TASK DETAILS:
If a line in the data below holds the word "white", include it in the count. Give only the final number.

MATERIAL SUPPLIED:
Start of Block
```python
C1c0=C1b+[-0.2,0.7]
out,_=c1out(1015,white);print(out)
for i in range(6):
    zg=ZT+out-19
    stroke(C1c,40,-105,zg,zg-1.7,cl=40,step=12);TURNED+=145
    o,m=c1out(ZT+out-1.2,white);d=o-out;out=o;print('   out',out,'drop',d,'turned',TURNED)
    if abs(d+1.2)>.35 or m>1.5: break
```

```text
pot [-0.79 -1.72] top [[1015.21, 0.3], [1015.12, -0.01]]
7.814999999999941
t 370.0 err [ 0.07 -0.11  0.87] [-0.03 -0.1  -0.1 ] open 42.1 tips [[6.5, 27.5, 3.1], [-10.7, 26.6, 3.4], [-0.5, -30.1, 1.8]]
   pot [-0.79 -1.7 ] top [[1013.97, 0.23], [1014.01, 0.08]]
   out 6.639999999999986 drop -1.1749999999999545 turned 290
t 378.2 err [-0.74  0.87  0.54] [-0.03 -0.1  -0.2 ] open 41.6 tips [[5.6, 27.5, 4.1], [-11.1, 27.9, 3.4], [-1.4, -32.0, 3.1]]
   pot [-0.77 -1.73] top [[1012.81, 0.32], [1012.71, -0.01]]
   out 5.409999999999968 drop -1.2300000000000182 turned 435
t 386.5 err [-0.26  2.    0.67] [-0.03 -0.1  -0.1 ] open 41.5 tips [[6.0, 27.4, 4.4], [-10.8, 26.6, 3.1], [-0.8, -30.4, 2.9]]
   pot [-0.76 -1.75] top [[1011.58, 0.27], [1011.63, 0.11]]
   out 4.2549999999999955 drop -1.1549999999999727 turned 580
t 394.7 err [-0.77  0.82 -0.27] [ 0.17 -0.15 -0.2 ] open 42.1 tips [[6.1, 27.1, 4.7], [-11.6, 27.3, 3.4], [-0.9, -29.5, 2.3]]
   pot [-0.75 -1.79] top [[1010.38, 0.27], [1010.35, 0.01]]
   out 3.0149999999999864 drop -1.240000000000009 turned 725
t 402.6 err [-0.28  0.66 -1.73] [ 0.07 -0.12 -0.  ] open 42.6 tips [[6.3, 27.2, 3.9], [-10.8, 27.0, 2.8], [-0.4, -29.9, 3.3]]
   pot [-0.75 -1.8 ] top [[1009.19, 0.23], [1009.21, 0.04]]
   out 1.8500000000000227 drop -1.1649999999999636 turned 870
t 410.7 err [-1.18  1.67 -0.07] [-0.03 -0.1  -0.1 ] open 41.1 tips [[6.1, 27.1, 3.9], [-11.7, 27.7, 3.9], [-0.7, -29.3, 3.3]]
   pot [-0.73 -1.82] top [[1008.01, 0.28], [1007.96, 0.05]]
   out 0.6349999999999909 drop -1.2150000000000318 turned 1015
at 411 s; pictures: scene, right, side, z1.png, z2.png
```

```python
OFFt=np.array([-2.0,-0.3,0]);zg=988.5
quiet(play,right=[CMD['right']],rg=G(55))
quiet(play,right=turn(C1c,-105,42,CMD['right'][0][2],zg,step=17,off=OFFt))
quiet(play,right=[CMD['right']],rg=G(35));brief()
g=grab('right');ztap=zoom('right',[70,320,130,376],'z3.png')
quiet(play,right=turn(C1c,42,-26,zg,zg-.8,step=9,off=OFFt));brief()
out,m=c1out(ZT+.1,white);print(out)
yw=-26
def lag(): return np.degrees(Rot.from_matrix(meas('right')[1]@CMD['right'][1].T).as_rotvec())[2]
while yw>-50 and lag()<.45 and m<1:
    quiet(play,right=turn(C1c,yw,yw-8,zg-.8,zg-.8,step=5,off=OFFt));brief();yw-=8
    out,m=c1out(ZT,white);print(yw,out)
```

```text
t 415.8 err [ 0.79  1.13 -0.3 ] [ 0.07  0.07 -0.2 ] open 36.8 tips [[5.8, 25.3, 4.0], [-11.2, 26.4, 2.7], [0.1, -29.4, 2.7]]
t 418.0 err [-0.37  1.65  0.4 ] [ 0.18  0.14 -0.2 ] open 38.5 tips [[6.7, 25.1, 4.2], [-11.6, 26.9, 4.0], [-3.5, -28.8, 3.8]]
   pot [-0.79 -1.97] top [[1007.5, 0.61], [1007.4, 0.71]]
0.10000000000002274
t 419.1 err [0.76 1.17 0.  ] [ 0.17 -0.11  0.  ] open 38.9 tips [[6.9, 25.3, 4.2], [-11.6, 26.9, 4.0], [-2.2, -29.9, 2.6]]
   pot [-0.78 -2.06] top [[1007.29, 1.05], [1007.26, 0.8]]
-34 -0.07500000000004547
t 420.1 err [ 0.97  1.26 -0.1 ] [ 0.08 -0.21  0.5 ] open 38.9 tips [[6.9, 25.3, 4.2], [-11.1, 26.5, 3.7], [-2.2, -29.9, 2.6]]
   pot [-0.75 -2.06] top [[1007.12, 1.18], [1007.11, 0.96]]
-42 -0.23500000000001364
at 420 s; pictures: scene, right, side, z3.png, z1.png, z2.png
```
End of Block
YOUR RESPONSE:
4